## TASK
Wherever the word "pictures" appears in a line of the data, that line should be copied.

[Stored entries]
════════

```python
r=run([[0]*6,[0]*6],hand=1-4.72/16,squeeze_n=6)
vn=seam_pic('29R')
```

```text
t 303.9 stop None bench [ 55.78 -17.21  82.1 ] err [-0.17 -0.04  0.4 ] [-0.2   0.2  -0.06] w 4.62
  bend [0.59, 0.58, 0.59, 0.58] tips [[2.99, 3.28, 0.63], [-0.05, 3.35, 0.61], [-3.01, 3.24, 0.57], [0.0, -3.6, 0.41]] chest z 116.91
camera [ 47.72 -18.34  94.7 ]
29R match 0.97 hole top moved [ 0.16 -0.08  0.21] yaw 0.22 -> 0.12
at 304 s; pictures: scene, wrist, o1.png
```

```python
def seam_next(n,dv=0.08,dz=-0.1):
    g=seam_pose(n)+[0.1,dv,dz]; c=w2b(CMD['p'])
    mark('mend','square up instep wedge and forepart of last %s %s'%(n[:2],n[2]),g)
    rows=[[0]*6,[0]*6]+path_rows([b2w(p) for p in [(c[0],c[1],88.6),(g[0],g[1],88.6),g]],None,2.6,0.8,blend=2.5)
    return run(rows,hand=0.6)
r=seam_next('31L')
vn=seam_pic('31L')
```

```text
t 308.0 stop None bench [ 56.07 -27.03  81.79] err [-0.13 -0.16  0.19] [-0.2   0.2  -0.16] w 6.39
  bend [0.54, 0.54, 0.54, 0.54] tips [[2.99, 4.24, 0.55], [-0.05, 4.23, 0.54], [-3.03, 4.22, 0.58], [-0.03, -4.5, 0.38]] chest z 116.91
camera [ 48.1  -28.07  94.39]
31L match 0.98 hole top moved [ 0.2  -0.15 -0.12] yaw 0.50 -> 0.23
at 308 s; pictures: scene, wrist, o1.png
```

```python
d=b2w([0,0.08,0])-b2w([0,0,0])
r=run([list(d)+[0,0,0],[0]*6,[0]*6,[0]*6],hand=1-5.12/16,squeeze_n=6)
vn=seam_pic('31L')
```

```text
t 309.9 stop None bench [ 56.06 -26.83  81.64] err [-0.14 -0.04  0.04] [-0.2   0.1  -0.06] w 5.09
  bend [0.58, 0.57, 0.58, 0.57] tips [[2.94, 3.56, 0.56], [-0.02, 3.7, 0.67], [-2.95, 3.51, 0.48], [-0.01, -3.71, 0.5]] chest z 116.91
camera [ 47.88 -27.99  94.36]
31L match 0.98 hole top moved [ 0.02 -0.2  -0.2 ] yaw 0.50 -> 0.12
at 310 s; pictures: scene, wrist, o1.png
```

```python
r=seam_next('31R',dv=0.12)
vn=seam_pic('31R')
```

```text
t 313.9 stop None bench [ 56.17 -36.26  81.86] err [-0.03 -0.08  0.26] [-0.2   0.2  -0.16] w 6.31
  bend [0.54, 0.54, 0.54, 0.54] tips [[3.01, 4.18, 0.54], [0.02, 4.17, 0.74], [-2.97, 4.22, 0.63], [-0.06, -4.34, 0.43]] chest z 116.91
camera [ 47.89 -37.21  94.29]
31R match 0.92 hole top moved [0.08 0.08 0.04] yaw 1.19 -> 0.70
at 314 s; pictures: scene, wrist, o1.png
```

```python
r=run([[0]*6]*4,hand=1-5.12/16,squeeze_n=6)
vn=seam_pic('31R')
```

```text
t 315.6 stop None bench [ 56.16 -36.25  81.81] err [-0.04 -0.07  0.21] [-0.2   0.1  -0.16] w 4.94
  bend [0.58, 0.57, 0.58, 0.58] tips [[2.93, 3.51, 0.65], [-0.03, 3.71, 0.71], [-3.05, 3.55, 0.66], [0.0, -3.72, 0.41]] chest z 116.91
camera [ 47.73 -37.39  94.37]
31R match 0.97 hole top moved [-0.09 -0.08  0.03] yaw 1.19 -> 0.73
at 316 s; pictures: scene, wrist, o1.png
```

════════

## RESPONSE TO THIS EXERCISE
at 304 s; pictures: scene, wrist, o1.png
at 308 s; pictures: scene, wrist, o1.png
at 310 s; pictures: scene, wrist, o1.png
at 314 s; pictures: scene, wrist, o1.png
at 316 s; pictures: scene, wrist, o1.png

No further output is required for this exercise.